Understanding the heat resistance variations of similar STEC serovars in different food systems is very important in designing or selecting adequate thermal parameter(s) to eliminate STECs in processed foods. There was no significant difference in D-values observed between E. coli O157: H7 reported by Rajkowski  (4.2 seconds) and non-O157 STEC in our study (3.6 seconds) at the higher temperature of 65°C (Table 1). Therefore, it is reasonable to assume that non-O157 STEC strains behave similarly to O157:H7 when exposed to heat at higher temperature stress (e.g. >60°C) in fish meat. The findings may play an important role in if a continuous thermal process deviates from the original temperature/time settings then, a compensation process time will be required to warrant the food safety (e.g. to achieve a 5-log reduction in a thermal process).

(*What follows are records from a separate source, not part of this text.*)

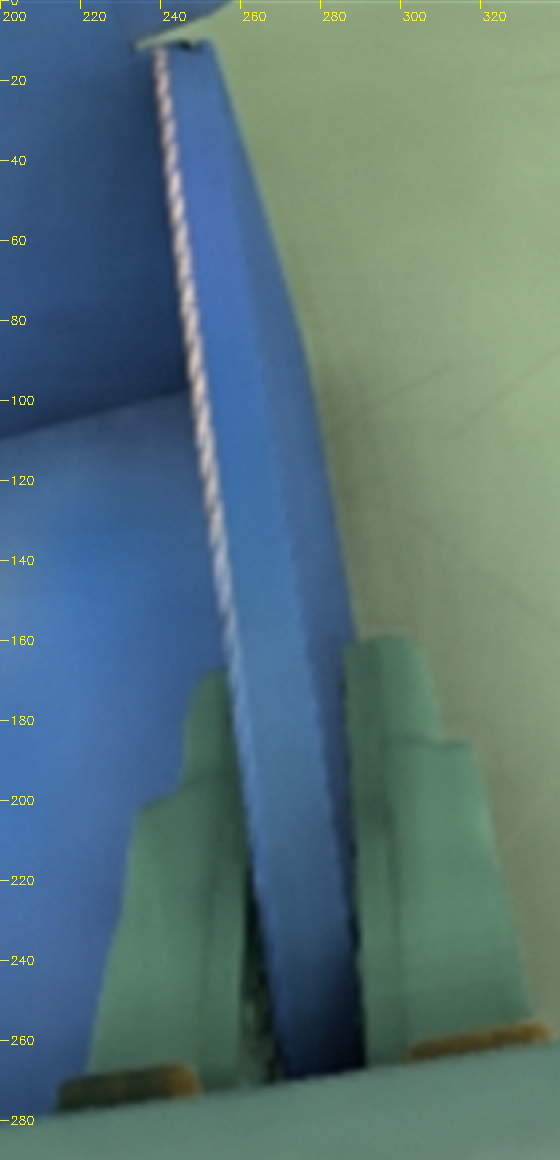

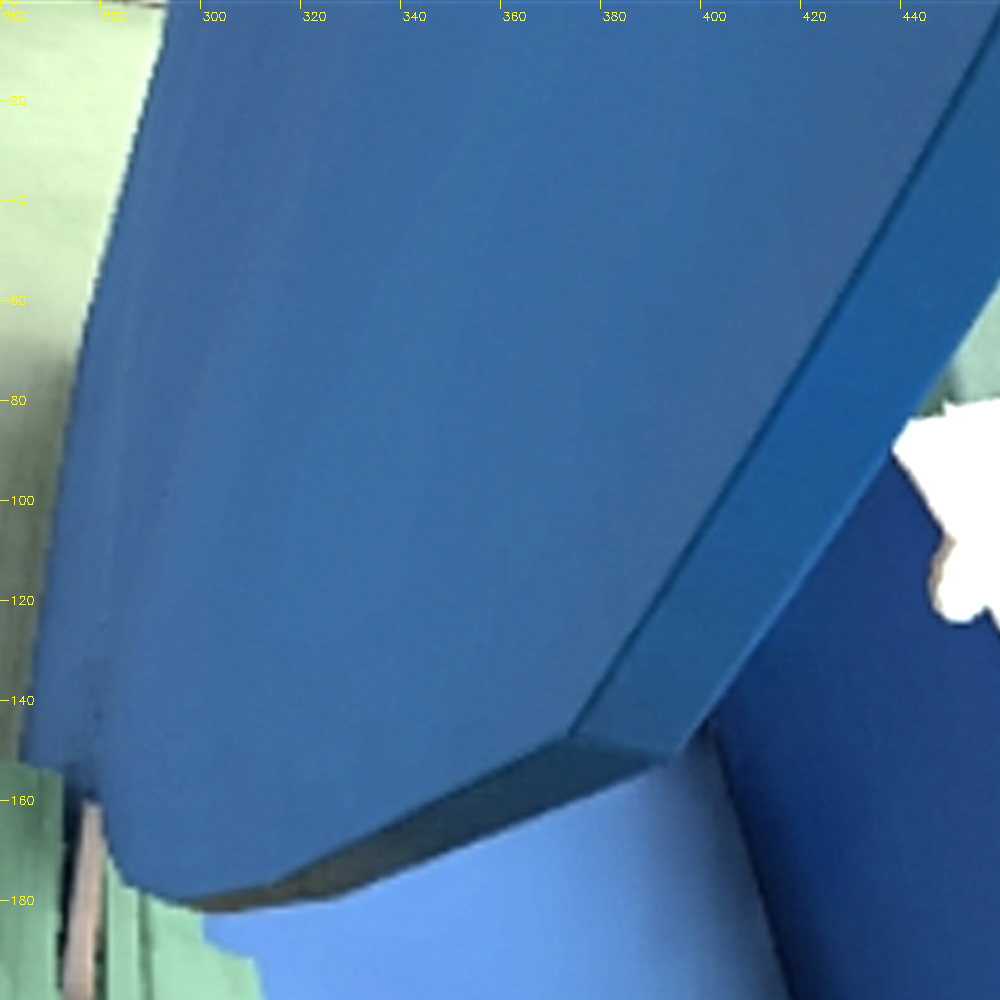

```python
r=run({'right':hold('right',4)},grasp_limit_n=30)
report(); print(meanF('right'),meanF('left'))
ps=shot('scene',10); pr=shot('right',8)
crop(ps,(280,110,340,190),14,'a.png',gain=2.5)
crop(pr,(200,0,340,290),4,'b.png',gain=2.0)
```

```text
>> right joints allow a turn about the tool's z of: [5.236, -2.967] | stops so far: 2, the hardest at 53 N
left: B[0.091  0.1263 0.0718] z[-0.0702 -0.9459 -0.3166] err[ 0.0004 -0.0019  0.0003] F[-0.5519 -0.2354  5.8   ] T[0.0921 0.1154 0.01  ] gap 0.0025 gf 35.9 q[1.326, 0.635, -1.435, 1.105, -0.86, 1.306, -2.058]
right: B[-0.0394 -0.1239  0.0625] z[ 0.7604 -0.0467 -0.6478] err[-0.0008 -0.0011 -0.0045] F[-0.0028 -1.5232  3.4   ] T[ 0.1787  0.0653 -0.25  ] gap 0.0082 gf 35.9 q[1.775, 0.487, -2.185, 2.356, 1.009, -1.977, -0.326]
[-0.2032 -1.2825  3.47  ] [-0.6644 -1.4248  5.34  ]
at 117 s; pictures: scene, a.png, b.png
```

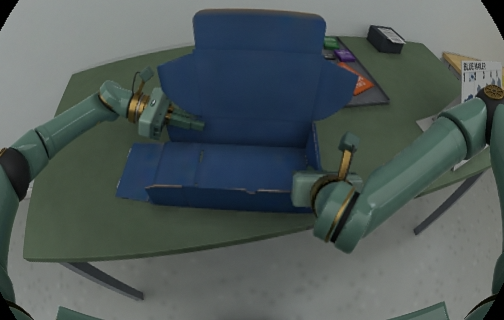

Another important parameter for total lethality calculation is the z-value which refers change in temperature (°C) required for the thermal destruction of one log cycle time change in D-value. The z-value was estimated by computing the linear regression of mean log10 D-values against their corresponding heating temperatures . In this study, the z-value for non-O157 STEC in catfish fillets was 4.4°C, which is consistent with the finding by Rajkowski , where a z-value of 4.3°C of E. coli O157:H7 in both catfish and tilapia was reported.
The thermal D-values for non-O157 STEC on catfish at lower temperature (e.g. 55°C) was found much greater than those obtained at higher temperatures (e.g. > 60°C) compared to the O157 serovars. However, the z-values were approximately the same as reported in other studies for fish meat. The results indicated that food borne STEC strains may exhibit different survival behavior in various food systems and temperature ranges. It is of great interest that microbial food safety related data may need to be established to warrant food safety in selecting the proper thermal processing parameters. The results obtained in this study will assist seafood industry in designing acceptance limits on critical control points that ensure safety in eliminating the possible presence of any food borne STEC pathogens.